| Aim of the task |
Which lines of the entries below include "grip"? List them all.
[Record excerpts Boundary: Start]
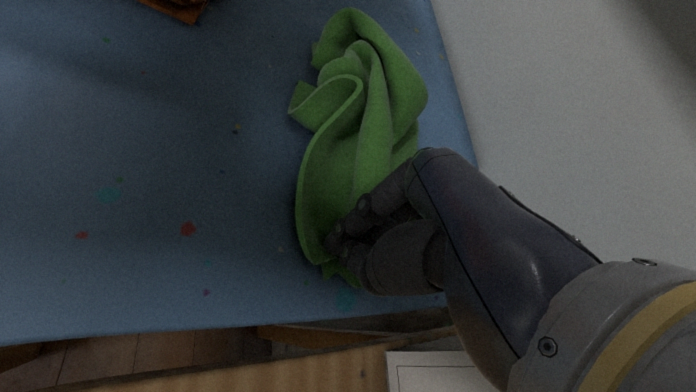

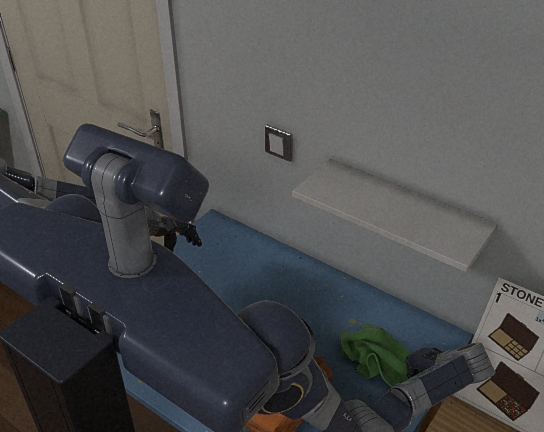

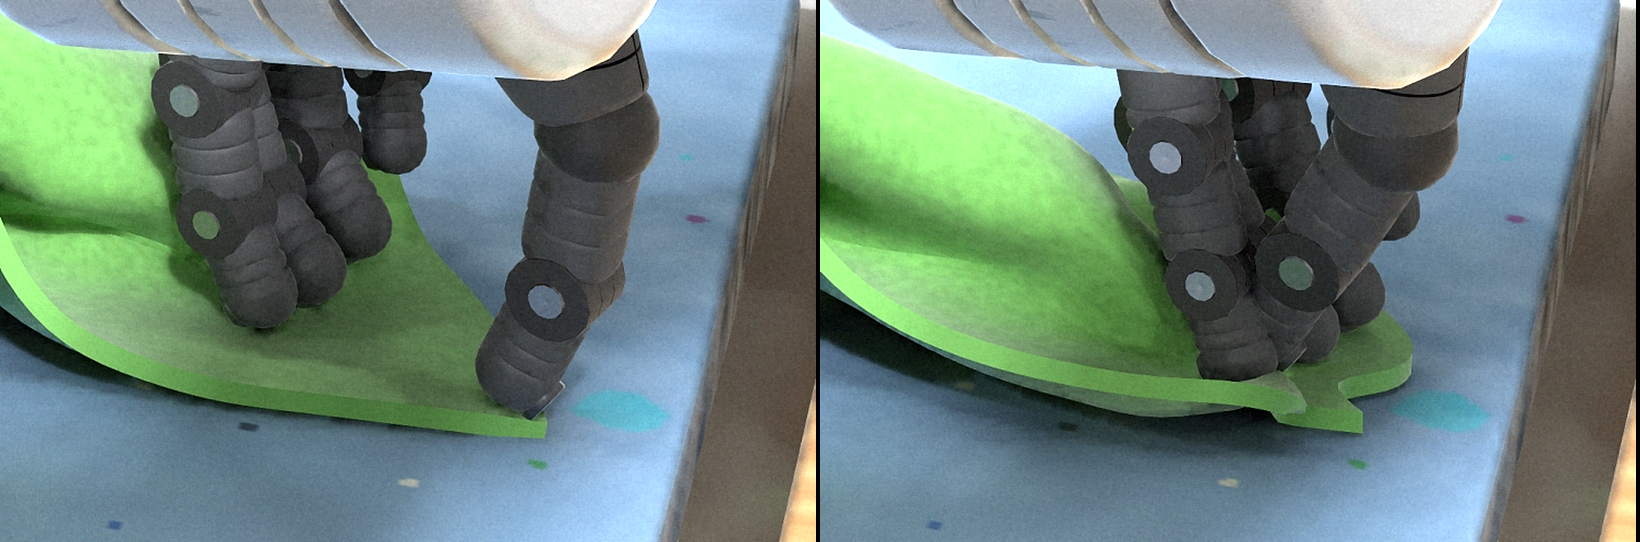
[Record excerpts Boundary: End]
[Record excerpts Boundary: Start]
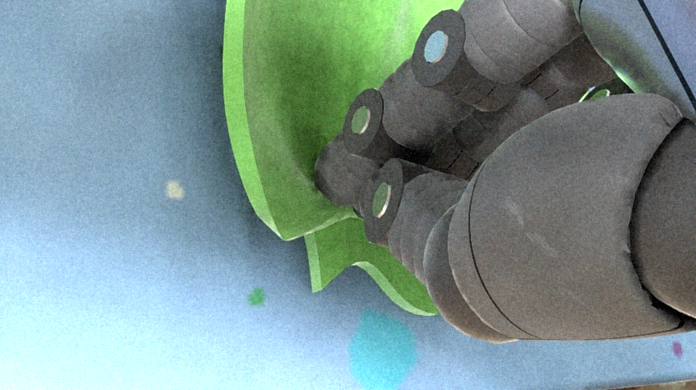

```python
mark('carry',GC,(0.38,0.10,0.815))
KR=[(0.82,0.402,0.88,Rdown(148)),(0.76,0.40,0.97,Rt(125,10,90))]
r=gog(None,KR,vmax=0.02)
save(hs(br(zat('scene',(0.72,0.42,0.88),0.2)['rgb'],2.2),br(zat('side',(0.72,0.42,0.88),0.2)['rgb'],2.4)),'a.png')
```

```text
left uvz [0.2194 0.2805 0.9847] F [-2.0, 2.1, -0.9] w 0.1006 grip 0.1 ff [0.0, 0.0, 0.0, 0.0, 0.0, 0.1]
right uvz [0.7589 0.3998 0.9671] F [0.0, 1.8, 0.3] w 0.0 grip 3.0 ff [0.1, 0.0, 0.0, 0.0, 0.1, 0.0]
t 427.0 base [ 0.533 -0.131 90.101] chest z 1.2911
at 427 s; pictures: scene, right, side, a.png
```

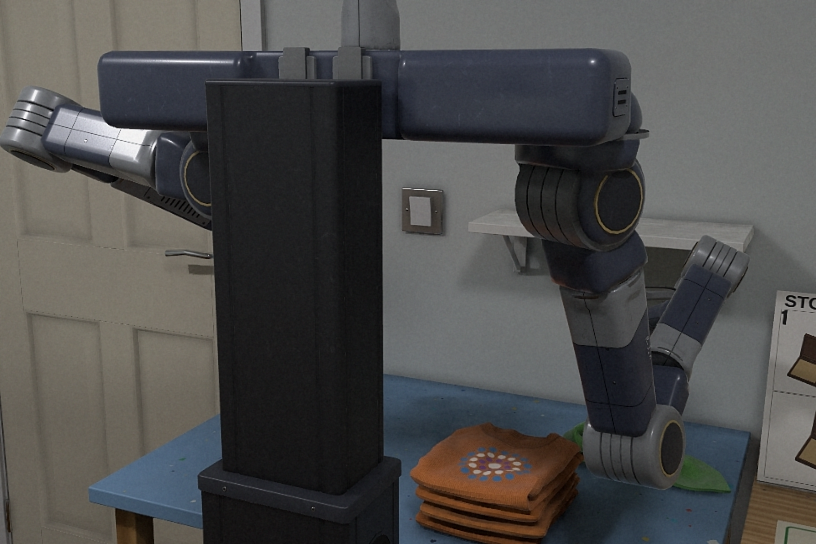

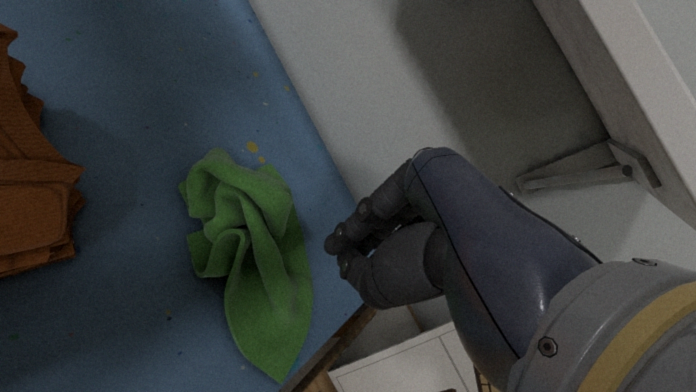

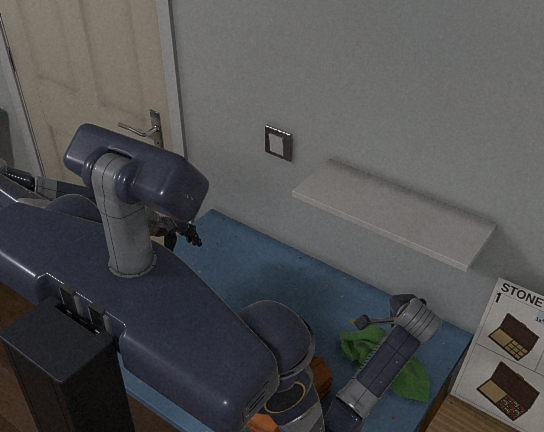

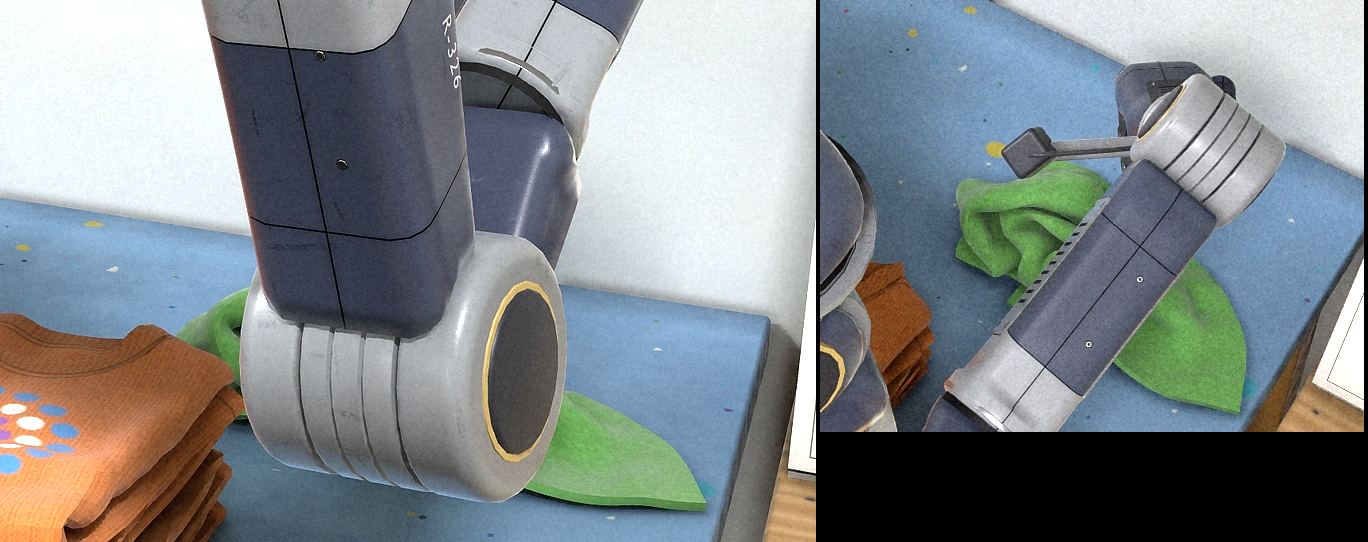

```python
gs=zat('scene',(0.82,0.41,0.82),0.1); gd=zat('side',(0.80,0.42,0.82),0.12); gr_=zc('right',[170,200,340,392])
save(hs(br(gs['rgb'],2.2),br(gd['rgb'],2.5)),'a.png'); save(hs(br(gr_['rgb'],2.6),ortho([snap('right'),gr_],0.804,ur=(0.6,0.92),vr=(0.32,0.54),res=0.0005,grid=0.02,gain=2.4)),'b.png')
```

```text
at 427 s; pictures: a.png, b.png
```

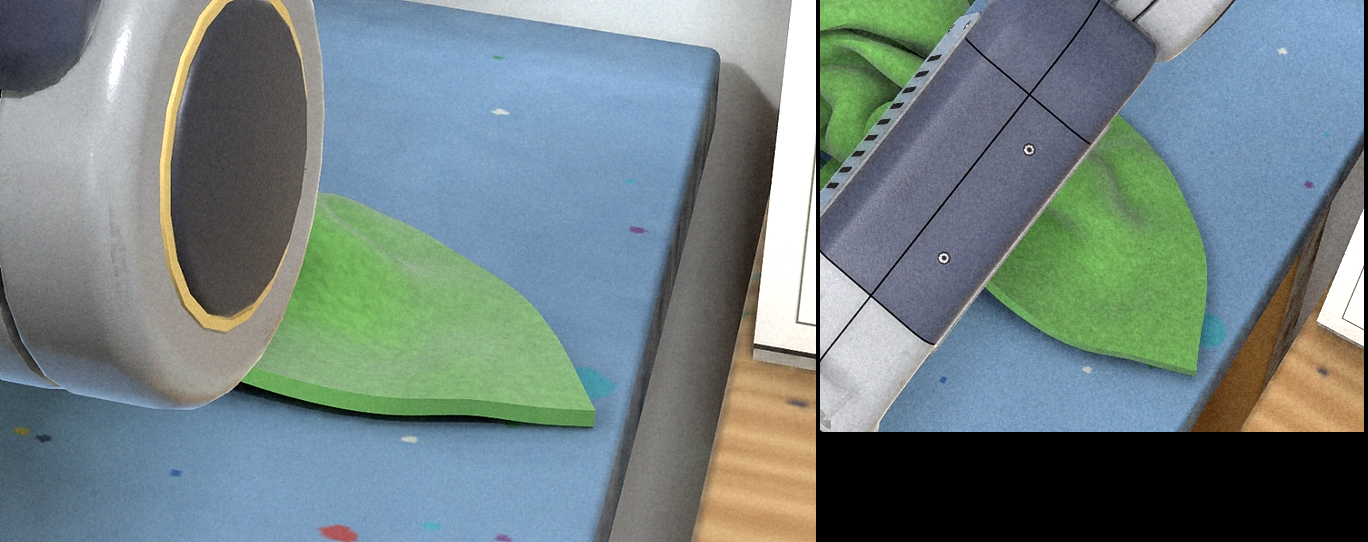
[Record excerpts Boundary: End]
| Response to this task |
left uvz [0.2194 0.2805 0.9847] F [-2.0, 2.1, -0.9] w 0.1006 grip 0.1 ff [0.0, 0.0, 0.0, 0.0, 0.0, 0.1]
right uvz [0.7589 0.3998 0.9671] F [0.0, 1.8, 0.3] w 0.0 grip 3.0 ff [0.1, 0.0, 0.0, 0.0, 0.1, 0.0]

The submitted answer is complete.